Visibilité sur les applications Spark avec Ocean for Apache Spark. (Crédit : Data Mechanics)

Une évolution significative sur la partie produit

« Le fait que l'on soit intégré à Spot by NetApp a vraiment augmenté les capacités du produit de manière significative pour nos clients ». Avant le rachat, l’équipe de Data Mechanics explique avoir construit des améliorations sur Spark lui-même, notamment les interfaces de suivi ou la gestion de Spark. Sur la partie Kubernetes, les utilisateurs n’ont donc aucune flexibilité, pas de visibilité, et encore moins d'optimisation.  « C'est ce que nous a apporté Spot by NetApp, qui avait une technologie très mature avec des milliers de clients. Cette intégration permet, en plus de gérer la partie Spark pour nos utilisateurs finaux, d’optimiser en direct l'infrastructure ».
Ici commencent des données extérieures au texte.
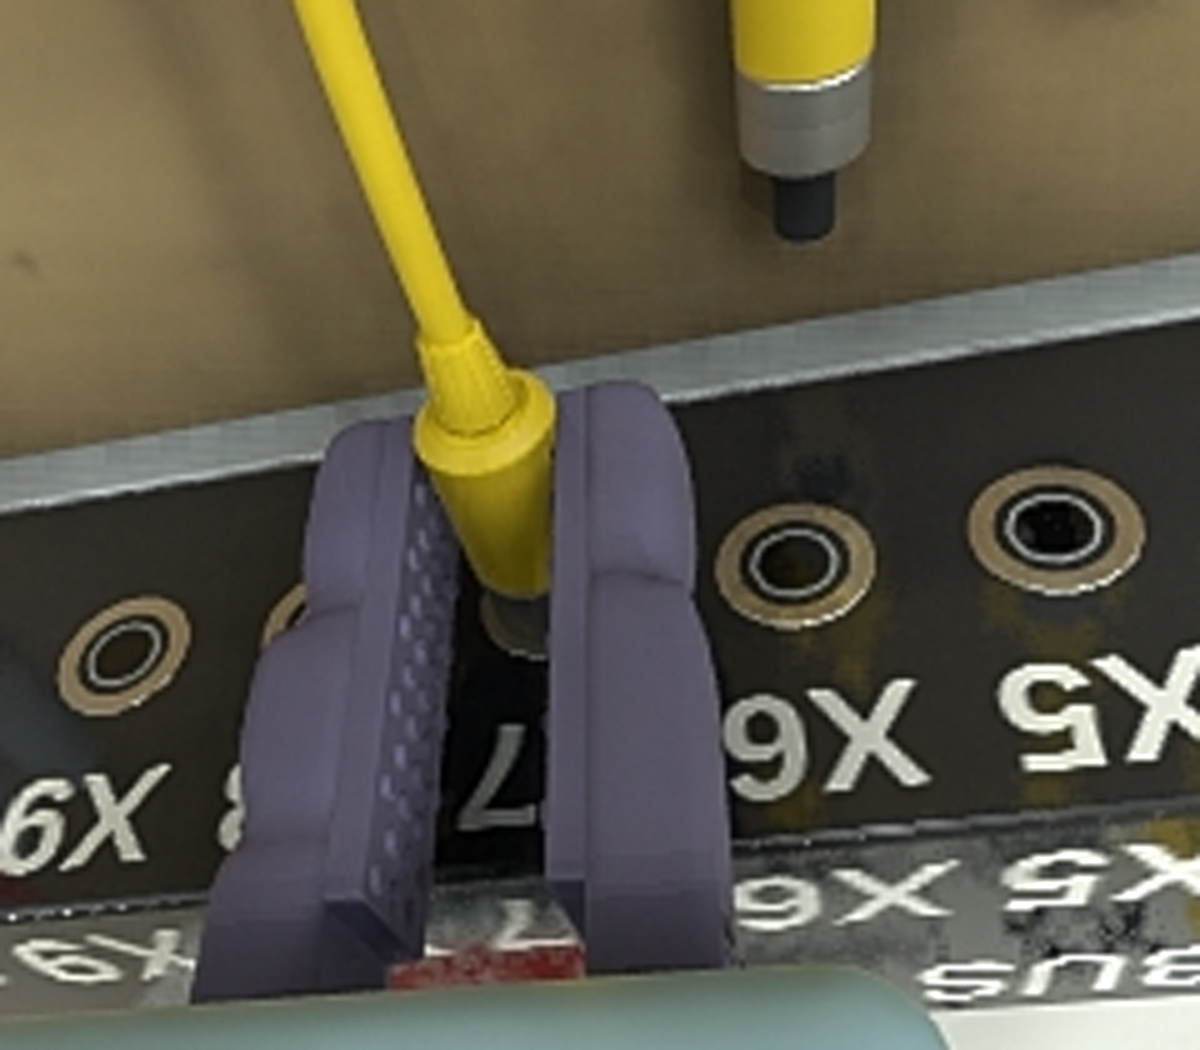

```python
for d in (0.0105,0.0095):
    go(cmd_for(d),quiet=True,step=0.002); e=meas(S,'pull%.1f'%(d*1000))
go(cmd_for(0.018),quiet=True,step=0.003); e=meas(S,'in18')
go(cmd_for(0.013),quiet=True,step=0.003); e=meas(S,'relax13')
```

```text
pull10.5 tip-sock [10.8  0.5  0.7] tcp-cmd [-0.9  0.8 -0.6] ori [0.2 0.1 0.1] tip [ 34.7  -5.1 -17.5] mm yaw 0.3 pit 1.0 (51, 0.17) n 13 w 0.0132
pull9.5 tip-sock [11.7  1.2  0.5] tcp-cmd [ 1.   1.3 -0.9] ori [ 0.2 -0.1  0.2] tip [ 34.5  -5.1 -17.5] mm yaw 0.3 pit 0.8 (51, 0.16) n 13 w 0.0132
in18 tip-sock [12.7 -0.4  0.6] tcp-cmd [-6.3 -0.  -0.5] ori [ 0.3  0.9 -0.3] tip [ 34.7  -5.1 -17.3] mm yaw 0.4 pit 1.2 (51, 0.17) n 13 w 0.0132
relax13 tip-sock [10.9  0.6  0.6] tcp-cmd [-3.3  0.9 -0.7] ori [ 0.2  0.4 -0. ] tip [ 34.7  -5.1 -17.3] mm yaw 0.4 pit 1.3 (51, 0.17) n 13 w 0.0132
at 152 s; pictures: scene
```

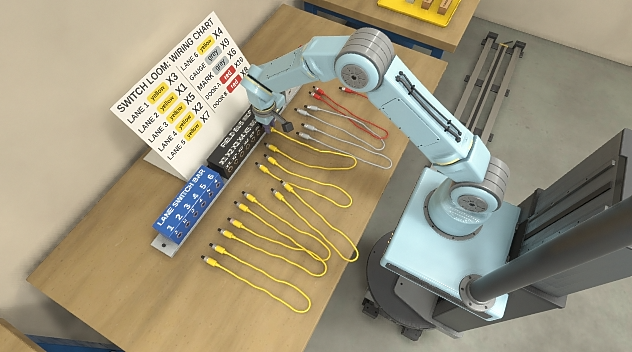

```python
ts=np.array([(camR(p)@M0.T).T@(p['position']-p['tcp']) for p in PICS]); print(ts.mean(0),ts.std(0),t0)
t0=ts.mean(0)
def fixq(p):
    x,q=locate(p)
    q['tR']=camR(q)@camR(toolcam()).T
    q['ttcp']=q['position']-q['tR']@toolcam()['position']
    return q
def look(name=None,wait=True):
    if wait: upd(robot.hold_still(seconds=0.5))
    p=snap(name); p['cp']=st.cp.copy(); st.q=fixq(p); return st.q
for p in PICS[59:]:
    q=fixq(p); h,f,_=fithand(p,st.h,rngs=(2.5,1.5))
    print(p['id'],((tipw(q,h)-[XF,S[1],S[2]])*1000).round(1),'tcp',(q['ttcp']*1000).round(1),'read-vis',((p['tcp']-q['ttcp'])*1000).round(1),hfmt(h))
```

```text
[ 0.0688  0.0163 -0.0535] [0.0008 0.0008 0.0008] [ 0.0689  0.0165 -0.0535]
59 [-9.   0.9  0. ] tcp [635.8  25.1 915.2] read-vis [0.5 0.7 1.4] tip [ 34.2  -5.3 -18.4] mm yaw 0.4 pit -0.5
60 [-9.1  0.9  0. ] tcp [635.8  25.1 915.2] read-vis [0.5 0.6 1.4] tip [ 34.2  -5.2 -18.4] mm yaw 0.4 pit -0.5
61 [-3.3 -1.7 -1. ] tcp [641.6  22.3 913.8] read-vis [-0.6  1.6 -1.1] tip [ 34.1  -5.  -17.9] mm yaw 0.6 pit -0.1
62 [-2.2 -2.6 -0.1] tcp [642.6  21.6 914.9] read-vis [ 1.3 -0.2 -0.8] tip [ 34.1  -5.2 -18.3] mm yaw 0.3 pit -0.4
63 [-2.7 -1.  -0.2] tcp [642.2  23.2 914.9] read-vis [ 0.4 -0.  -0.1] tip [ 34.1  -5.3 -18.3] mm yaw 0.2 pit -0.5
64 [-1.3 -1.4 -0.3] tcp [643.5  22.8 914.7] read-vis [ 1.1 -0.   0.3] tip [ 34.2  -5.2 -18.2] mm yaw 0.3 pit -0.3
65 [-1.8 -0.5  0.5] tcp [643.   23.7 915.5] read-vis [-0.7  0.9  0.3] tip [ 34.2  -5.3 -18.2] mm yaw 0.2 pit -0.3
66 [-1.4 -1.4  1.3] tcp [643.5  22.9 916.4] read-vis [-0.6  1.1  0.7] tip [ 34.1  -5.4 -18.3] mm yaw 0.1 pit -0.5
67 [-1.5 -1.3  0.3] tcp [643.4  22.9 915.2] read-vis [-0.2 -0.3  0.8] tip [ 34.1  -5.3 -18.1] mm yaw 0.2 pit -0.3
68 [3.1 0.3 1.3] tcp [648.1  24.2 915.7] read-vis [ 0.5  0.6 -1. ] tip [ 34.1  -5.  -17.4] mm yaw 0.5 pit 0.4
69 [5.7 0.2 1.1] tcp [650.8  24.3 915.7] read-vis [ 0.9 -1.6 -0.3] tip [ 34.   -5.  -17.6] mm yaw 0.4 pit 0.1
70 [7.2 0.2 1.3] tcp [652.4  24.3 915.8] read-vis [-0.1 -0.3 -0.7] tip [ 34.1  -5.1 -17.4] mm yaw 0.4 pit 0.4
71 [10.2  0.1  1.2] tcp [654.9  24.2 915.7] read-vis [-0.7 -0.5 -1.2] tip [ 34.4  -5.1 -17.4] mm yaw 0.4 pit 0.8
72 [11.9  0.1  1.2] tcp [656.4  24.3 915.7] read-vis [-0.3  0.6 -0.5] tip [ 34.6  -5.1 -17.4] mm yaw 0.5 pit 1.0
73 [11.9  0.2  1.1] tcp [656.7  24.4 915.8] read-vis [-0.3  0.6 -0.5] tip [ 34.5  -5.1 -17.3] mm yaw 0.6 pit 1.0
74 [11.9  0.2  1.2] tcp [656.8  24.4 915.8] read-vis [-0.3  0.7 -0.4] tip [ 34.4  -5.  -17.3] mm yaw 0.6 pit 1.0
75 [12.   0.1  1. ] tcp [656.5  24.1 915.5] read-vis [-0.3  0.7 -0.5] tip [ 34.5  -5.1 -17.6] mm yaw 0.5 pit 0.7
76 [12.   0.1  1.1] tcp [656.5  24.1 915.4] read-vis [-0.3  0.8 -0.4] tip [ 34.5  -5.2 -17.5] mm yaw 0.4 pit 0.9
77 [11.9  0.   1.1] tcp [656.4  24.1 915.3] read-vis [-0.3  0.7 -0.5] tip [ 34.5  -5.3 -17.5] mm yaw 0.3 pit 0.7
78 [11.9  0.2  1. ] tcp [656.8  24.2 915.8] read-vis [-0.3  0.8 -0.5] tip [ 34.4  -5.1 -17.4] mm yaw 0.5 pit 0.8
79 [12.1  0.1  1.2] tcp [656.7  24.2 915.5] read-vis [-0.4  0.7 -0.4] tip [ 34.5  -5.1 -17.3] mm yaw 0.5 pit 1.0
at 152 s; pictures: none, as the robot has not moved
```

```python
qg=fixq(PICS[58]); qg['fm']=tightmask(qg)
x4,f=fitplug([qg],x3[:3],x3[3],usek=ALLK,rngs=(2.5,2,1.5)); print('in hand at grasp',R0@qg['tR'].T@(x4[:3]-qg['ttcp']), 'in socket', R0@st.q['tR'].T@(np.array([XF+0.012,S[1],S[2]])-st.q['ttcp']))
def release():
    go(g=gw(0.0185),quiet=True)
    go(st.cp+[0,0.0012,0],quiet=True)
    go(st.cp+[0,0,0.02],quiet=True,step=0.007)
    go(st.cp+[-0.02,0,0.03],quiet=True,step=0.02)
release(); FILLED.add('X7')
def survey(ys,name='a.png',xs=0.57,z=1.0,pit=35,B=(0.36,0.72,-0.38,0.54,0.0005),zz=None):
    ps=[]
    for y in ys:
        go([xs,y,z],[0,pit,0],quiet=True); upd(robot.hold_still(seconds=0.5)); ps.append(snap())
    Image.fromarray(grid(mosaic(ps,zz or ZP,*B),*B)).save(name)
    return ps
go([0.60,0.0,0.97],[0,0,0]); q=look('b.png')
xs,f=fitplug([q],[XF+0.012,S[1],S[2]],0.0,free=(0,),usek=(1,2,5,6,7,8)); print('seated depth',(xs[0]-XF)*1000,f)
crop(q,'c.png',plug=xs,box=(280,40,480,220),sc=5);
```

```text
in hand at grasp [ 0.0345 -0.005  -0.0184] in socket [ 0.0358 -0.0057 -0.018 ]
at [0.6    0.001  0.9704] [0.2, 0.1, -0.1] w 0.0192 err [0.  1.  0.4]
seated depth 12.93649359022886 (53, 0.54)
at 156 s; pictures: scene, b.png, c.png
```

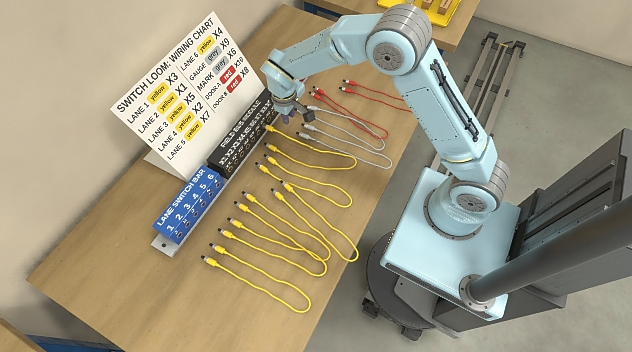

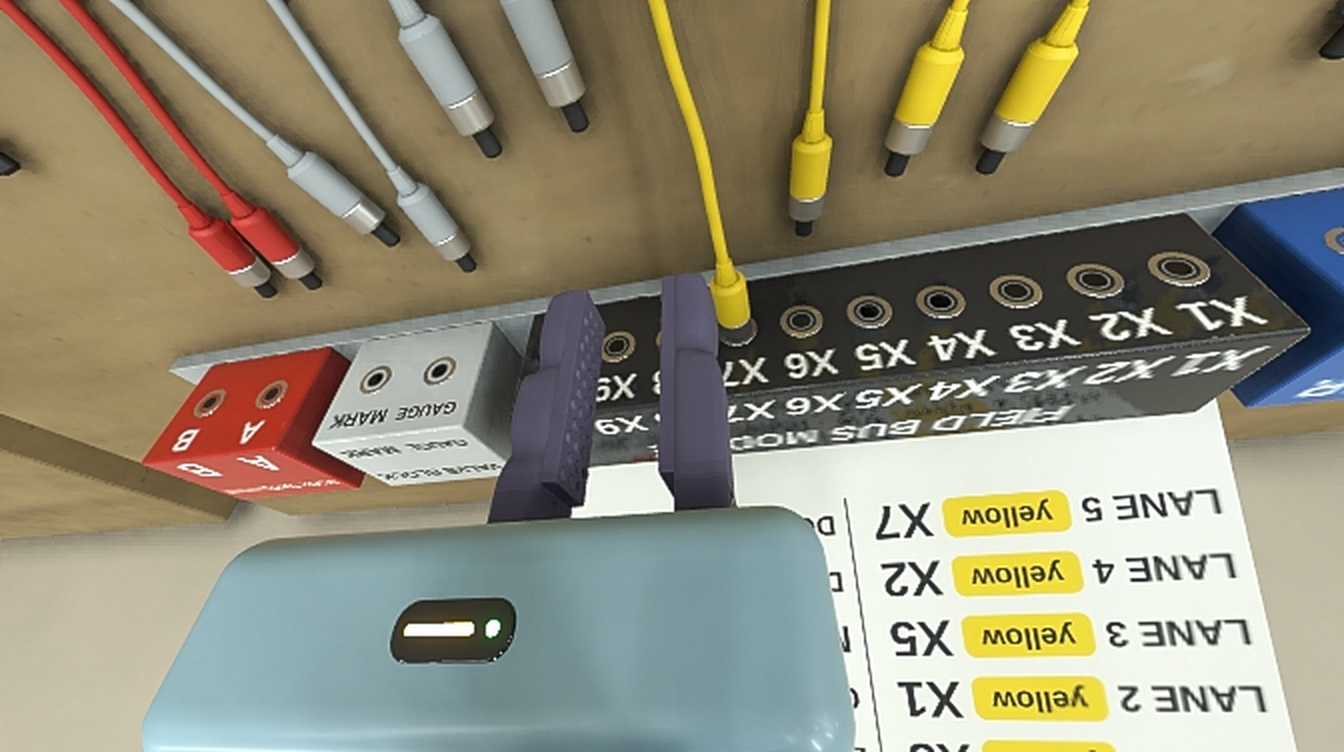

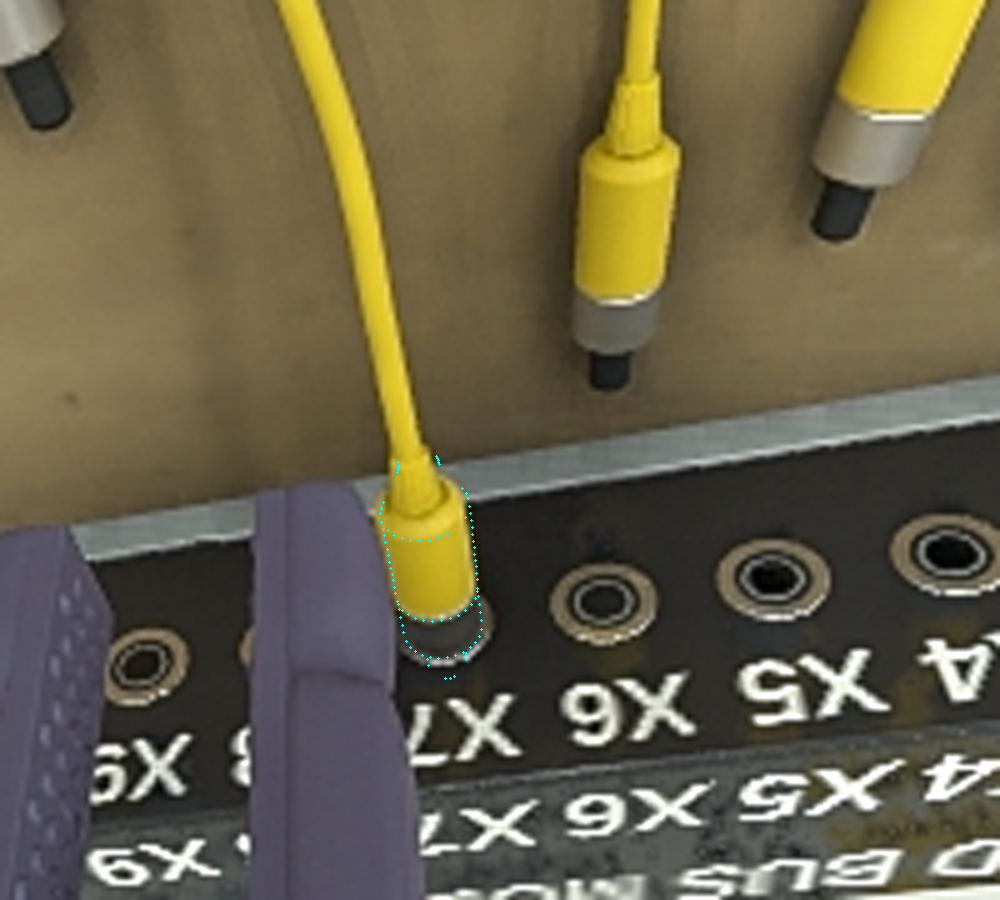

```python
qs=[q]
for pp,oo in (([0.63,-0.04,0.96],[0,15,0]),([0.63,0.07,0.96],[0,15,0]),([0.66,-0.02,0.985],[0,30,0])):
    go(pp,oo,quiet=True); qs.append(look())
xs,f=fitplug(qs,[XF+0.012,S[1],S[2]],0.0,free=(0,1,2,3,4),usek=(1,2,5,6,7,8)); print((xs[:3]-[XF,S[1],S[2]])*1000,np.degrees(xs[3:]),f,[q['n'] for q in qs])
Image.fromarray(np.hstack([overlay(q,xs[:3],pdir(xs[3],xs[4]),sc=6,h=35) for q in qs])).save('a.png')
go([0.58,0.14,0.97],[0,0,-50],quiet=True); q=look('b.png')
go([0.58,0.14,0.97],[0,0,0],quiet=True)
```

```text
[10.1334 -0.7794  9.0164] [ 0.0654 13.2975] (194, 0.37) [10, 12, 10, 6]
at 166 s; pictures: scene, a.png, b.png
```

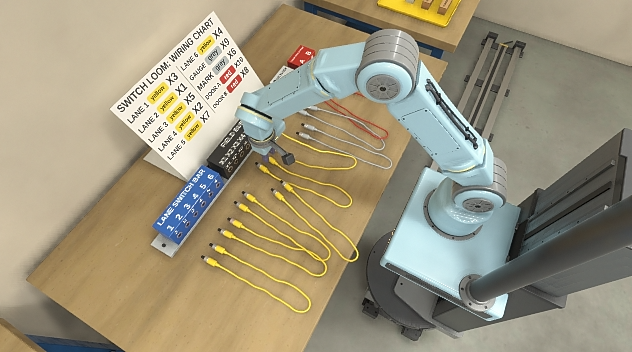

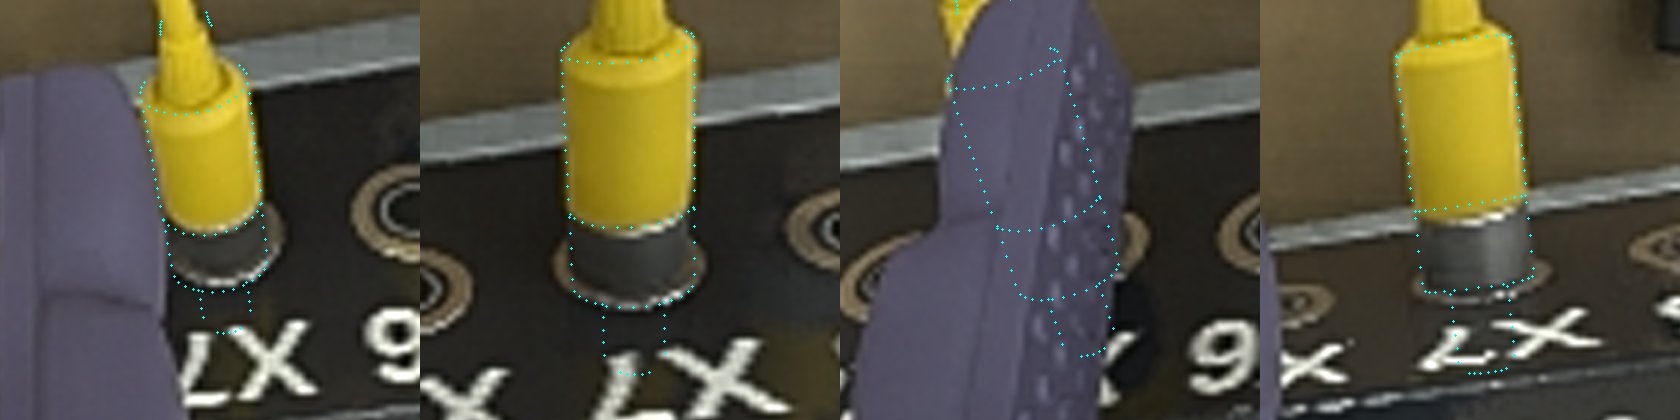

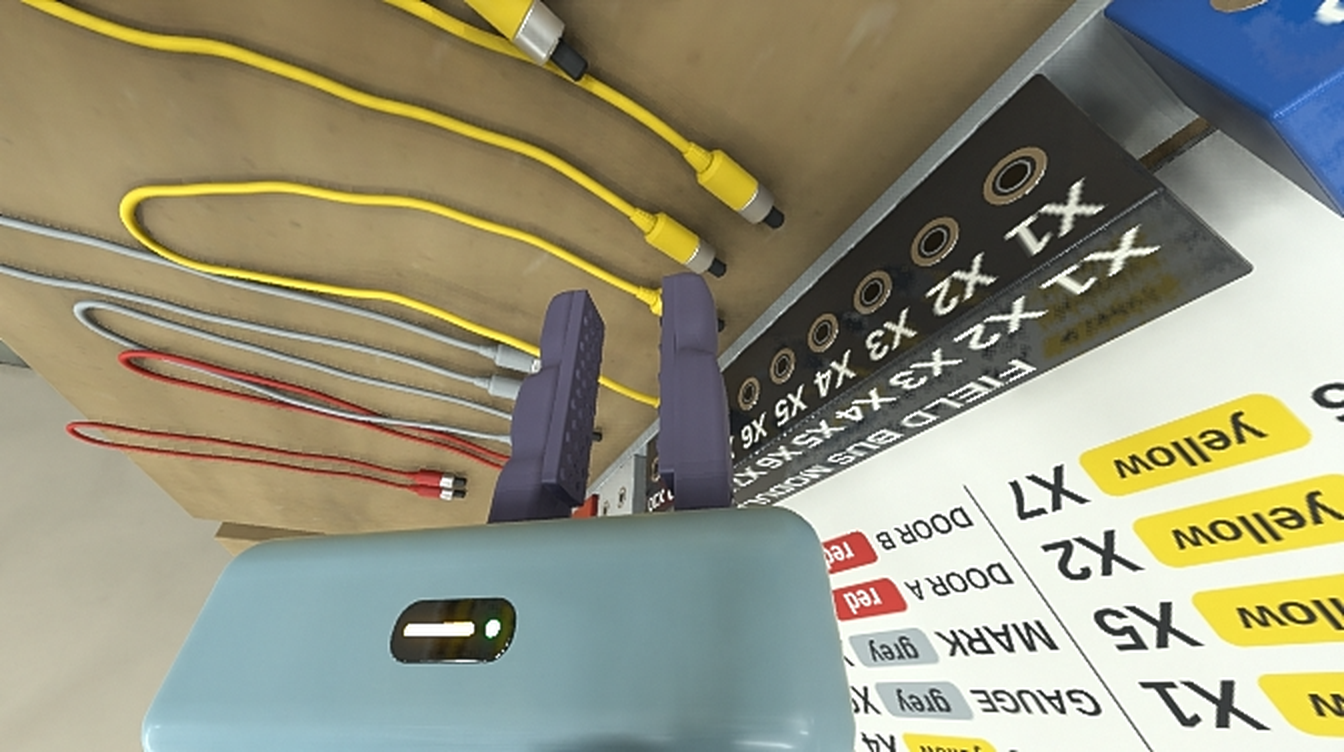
Une intégration qui a également permis de réduire significativement les coûts cloud de ses clients. La jeune pousse qui possédait initialement deux modes de tarification, une offre principale de paiement à l’usage dite « Pay as you go » et une offre Enterprise, destinée aux grands comptes, a gardé ce fonctionnement à la suite de son intégration. Jean-Yves Stephan précise que l’offre Enterprise – proposée lorsque le revenu annuel du client dépasse les 100 000 € ou 100 000 – s’est largement développée à la suite du rachat, profitant de la notoriété de NetApp. « Les grands groupes vont faire confiance à une entreprise largement implantée plutôt qu’à une start-up de 10 personnes, on profite aussi des relations existantes puisque Spot et NetApp ont des clients parmi des milliers de grands comptes » ajoute-t-il. Côté secteurs, Data Mechanics admet être depuis ses débuts multi-secteurs, ciblant les groupes de technologie, biologie, la finance, les médias, la publicité, le marketing ou encore des organisations gouvernementales.

Une feuille de route bien remplie

Même si la jeune pousse se sent aujourd’hui intégrée, certaines évolutions sont encore à venir. « Nous étions présents initialement sur les trois grands clouds, aujourd’hui nous sommes présents sur Amazon et nous venons d'annoncer notre présence sur Google Cloud Platform avec le nouveau produit intégré ». A terme, Data Mechanics veut être présent sur Azure, et de facto sur les trois grands fournisseurs de cloud, annonce Jean-Yves Stephan. Par la suite, l’objectif est de poursuivre l’enrichissement de l'offre. « On a un produit qui est très apprécié par les équipes data engineering et on est en train de l’étoffer pour le rendre plus intéressant pour des équipes data science.

« La suite consistera également à répondre aux exigences, aux attentes des très grands groupes qui ont des besoins à la fois de flexibilité lorsqu'ils veulent déployer leur infrastructure d'une manière propre à leur système et ont des exigences en matière de sécurité et de passage à l'échelle. Nous devons être capables de faire transiter par la plateforme 10 fois, 100 fois, ou 1 000 fois plus de données que ce que font aujourd'hui les plus grands clients. « On se considère toujours comme une start-up à l'intérieur de Spot by NetApp. L’une des conséquences est que l’on n’a pas forcément une feuille de route gravée dans le marbre, mais que l’on continue de réagir de manière très agile, de prioriser certaines fonctionnalités parce que certains clients nous l'ont demandé » témoigne le co-fondateur de la start-up. « Notre enjeu est de devenir un des leaders des solutions Spark au même titre que Databricks, ou que certaines offres proposées par les fournisseurs de cloud eux-mêmes – Amazon et Google – et nous avons vocation à grossir à la fois en termes d'équipe et sur le plan commercial, à l’international » conclut-il.